Ai WeiweiStudy of Perspective – Tiananmen, 1995-2010
C-print, 32,5 x 43,5 cm
© Ai Weiwei

The most impressive part of this exhibition is when one steps into a large room to be surrounded by dozens a large coloured prints called "Provisional Landscapes".  These cityscapes are in transition (Provisional) because of the Chinese government's scorch-earth policy towards its own past and present. In its myopic drive towards the future and modernization it is willing to destroy entire neighbourhoods, an easy thing to do when the state owns all of the land.

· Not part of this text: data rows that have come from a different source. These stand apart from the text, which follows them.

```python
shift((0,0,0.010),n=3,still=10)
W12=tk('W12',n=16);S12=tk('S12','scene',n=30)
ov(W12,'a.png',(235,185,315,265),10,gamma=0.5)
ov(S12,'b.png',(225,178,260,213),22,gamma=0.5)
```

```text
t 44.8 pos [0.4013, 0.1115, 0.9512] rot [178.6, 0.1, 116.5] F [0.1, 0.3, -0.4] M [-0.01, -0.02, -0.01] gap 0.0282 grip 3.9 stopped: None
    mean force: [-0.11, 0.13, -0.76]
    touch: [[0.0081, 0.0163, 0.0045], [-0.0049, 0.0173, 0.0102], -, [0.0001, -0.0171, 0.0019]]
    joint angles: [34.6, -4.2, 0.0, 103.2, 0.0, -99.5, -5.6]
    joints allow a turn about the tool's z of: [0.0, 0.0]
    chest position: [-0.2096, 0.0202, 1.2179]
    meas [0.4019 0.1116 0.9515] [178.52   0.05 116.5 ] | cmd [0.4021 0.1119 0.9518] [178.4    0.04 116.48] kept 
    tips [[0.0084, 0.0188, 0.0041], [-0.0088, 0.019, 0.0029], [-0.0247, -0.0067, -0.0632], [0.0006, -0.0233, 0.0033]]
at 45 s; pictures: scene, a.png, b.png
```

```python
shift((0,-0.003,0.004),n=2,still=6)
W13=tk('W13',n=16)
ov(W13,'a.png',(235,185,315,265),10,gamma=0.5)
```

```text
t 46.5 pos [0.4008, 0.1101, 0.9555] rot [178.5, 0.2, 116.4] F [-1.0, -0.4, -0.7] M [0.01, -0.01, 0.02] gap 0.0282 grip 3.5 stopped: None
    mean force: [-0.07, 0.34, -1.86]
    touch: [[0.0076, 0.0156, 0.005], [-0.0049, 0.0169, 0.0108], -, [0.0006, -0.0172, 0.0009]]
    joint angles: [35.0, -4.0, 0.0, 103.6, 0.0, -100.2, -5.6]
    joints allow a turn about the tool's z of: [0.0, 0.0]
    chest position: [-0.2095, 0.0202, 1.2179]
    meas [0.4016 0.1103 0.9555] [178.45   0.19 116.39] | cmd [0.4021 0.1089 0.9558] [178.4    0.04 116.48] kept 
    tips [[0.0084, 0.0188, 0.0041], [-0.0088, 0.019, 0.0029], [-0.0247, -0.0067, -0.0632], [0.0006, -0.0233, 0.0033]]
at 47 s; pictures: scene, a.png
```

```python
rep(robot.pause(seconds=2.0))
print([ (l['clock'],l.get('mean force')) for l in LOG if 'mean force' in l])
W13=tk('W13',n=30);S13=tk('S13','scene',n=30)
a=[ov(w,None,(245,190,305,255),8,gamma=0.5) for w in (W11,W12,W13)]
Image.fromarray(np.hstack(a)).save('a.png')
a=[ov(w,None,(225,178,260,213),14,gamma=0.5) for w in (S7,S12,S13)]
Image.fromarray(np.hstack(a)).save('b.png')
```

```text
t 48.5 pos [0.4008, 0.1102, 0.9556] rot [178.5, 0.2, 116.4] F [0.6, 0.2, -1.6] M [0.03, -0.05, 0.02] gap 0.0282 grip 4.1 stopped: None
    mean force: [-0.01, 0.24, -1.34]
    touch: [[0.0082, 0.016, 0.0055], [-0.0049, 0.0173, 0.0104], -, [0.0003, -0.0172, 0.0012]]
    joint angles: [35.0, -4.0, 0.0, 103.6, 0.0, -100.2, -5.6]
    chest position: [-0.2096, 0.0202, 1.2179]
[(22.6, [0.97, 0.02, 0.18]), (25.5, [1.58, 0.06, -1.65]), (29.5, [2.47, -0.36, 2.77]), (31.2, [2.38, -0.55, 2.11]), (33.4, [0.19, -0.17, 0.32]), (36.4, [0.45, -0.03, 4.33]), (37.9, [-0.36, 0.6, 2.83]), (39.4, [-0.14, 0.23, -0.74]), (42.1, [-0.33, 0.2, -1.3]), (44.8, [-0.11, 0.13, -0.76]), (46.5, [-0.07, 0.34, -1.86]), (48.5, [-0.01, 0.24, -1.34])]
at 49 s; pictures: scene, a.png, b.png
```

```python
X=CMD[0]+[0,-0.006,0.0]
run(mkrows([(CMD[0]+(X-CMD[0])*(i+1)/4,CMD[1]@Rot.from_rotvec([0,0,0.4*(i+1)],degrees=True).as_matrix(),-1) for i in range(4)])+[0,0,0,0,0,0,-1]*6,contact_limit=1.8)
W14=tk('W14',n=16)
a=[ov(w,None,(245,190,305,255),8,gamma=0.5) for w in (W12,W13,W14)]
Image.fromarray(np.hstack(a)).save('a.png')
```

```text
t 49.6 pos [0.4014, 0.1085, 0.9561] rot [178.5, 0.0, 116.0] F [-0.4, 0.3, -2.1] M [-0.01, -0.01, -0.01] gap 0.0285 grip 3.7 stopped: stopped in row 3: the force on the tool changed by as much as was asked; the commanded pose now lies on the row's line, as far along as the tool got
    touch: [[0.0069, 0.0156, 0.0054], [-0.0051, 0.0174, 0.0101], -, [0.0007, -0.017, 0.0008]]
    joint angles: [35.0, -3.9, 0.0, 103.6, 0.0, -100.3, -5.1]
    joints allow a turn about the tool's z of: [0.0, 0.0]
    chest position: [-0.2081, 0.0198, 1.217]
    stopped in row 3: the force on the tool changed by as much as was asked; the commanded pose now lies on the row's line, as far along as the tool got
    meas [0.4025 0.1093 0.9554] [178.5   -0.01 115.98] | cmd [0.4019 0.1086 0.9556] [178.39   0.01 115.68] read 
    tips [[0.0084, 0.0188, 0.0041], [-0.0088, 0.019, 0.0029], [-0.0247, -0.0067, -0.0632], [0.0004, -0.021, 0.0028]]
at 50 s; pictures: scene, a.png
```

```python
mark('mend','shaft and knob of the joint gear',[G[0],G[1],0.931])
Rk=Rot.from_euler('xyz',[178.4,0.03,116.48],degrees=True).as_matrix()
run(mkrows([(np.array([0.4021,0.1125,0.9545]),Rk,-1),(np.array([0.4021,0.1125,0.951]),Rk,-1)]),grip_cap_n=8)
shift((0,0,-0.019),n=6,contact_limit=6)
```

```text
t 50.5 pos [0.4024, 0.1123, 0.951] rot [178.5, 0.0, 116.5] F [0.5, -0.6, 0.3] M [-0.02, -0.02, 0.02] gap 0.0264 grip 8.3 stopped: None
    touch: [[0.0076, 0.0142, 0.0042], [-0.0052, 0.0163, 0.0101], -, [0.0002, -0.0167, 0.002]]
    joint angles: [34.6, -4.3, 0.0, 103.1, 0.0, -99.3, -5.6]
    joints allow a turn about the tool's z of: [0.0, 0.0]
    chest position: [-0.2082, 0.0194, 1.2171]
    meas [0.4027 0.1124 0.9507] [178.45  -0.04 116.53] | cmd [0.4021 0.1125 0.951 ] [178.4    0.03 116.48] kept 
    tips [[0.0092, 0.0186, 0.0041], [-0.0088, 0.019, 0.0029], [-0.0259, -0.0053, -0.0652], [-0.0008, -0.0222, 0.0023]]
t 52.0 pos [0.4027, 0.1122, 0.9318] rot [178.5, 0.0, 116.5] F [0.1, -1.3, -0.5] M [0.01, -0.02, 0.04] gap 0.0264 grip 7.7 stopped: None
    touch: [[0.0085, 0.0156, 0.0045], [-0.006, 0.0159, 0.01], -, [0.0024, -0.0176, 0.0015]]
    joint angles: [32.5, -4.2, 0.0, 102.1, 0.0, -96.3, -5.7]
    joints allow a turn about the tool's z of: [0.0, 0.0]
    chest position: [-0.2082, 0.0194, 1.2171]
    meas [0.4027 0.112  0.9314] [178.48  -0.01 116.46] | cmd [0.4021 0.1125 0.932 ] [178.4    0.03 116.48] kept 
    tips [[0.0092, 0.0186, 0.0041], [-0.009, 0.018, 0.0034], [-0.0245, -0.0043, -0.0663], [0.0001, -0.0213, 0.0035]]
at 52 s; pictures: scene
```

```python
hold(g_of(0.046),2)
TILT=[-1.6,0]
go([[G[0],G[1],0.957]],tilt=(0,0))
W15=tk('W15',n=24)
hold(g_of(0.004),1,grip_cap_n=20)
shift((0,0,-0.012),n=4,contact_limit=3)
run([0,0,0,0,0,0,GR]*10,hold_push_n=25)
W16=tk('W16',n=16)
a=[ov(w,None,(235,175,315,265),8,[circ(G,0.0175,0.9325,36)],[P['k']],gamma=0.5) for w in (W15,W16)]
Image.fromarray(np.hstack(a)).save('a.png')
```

Ai WeiweiProvisional Landscapes, 2002-2008
Diptych, Inkjet-prints, each 66 x 84 cm
© Ai Weiwei

This disregard for the past is captured by Ai Weiwei's self-portrait triptych "Dropping a Han-Dynasty Urn":
Ai Weiwei
Dropping a Han-Dynasty Urn, 1995
Triptych, C-prints, each 150 x 166 cm

I must admit to a sense of unease as I walked around this exhibition yesterday with my family. Having soaked in the images, we had lunch in the museum's Restaurant George.  The children bought a few souvenirs of the day. It was a wonderful way to spend Ascension Thursday. The unease came from knowing that Ai Weiwei has not been able to enjoy this. It is an outrage that, instead, he languishes in an unknown prison in China.